As I write furiously and scurry around preparing for being a guest at ConBust from 4/2 to 4/4, I pause to say:
Thank you for your kind words,
I want more Hopping Vampire stories!
Don’t worry. Many Hopping Vampires get their heads eaten by cloud crabs. It’s basically an Xtreme Sport—taking the hard-bitten edge of survival to the max! As he’d mumble from the depths of the cloud crab’s stomach, “no pain, no gain!” That’s the estimable social philosophy that makes him Hopping Vampire.
You know, that is kind of a stupid curse, but clearly God hasn’t exactly been playing with a full deck for a very long time.
— Alexander Williams
People have always ascribed to God that terrible and ineffable power that orders the heavens and the earth. They have credited him with that storm wind of fate that brings fear, sorrow, and pain. It’s not clear that that’s what God is like in the Hitherby continuity. And it’s definitely not my personal perspective on the divine. But when the town Thessel, in “Four Horsemen,” refers to that power, what else can I call it but “God”? Even the most positive interpretations of the numinous are not tame lions.
I can’t help but wonder what would happen if they met Teletubbies.
Now you know! Well, sort of. Kind of!
So we’re probably going to be in for a rude awakening when these two run into someone like Martin?
That depends entirely on what outcome you expect. :)
Did you invent (imagine?, envisage?) Liril and Micah simultaneously, or one some time after the other?

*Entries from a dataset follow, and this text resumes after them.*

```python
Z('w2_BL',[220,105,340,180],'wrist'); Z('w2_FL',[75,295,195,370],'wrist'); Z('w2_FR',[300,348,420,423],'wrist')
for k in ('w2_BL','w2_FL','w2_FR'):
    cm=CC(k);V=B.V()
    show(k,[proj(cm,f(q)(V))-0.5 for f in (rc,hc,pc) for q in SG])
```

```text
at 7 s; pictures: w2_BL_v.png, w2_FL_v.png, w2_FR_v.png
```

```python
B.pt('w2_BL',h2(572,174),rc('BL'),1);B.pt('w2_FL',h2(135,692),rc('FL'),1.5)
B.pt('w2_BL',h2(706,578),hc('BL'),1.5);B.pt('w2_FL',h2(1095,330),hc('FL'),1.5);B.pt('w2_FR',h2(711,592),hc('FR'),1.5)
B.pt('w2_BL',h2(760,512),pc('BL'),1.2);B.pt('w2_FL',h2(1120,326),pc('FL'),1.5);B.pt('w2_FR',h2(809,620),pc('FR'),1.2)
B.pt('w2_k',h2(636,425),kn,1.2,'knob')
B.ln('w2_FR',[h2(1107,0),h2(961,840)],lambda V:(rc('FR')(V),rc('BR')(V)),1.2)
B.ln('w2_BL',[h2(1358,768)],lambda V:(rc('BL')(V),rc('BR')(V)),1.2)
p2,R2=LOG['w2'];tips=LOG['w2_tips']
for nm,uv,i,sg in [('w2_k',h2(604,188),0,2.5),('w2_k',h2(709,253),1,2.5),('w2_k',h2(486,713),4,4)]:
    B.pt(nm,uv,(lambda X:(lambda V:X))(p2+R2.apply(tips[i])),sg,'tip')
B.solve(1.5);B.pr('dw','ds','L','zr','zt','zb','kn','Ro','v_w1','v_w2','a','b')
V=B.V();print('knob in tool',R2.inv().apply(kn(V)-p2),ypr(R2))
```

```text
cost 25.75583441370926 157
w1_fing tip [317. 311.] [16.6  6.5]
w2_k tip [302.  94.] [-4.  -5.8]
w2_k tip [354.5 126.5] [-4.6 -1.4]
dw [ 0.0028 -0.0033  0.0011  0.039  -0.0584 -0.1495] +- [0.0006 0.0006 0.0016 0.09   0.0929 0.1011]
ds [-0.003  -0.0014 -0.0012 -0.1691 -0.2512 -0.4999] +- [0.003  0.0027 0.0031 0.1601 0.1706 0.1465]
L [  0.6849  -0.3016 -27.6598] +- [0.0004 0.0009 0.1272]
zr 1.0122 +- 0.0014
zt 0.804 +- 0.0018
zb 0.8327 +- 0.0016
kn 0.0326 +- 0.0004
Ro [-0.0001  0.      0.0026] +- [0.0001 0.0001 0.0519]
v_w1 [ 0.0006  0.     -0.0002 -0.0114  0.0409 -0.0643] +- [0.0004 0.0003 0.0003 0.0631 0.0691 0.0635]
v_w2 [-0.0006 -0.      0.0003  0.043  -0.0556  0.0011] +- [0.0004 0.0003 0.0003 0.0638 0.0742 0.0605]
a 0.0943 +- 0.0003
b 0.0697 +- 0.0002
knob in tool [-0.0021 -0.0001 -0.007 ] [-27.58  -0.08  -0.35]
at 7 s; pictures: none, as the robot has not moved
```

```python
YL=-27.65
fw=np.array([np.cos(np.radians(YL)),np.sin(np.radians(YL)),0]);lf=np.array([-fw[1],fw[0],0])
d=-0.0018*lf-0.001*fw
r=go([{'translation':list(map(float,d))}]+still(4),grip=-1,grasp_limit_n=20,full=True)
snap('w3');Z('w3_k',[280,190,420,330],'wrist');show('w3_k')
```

I created Liril and Micah as such simultaneously. But each of them draws heavily on stuff that was already in my head. Mostly unrelated stuff. So their influences almost certainly evolved at different times. I’d guess that my initial conception of Liril was in 1982 or so, and the original version of Micah late 2001.
Or, in short, “yes.” :)
Are we to think that since Parvati was, based on to the King’s decree, to marry Mr. Schiff, that she’s the Mrs. Schiff of the headless goats story?
It seems fair to assume that Mr. Schiff and Mrs. Schiff are a married couple, at the very least!
And, see, now I understand why the idea of Jesus as an AWA disturbs you so much. After all, it would be heresy to say that Jesus didn’t suffer on the cross (actually was one at some point, I’m sure someone died over it) — and if Jesus suffered for you and took all of your suffering upon himself, you should be able to bear a little suffering too without crying out, you little whelp .. wait, what?
Organized religion tends to use the same logic as a monster. But I’ve never actually met someone who was a really nasty religious person.
It’s strange. I have friends who have been badly hurt by “Christians.” I have plenty of second-hand examples of how easily the faith gets twisted. But I haven’t had the personal experience necessary to turn that into resentment. So you probably shouldn’t look for a condemnation of Christianity here. My work has angels and God and sometimes Christian themes because I . . . well, because I like them! And when I write Hitherby posts involving Jesus—and the same for Kwan-Yin, Buddha, and all the rest of that numinous lot—I try to be a bit open to the world, so that if they’re out there and want to shape what I’m doing with them as characters, they can.
That said, there are times when people get too gung ho about “suffering for others’ sake is good” and “suffering is a necessary part of existence.”
See, there are people who study Canada. In a University.
I felt that all of you should get to read this again.
There are people.
Who study Canada.
In a University.
I followed the link.
That’s one way to make an Italian red sauce…
The secret ingredient is INTESTINE.
So is this a result of Micah/Michael, or a prelude to it, or an alternate, or fnord?
Tantalus (I/IV) occurs roughly 3320 years before Micah (2/2).
woglies are, after all, empty.
Yes. They are.
That is in fact how Jenna put it!
I want a set of Idealism Goggles.
Take pictures of a bunch of things you love. Keep the negatives.
Draw some other wonderful things on tracing paper.
Print some pictures of incredibly cool stuff on really thin paper.
Cut up the negatives, drawings, and print-outs.
Glue the pieces onto the inside of a pair of goggles. Now you have Idealism Goggles! It’s easy, safe, and fun for the whole family.
That’s it for now! Thanks for reading, thanks for posting on maps.hitherby.com, and thanks for commenting—even if you didn’t get thanked for a compliment or picked for a specific response. See you again this coming month!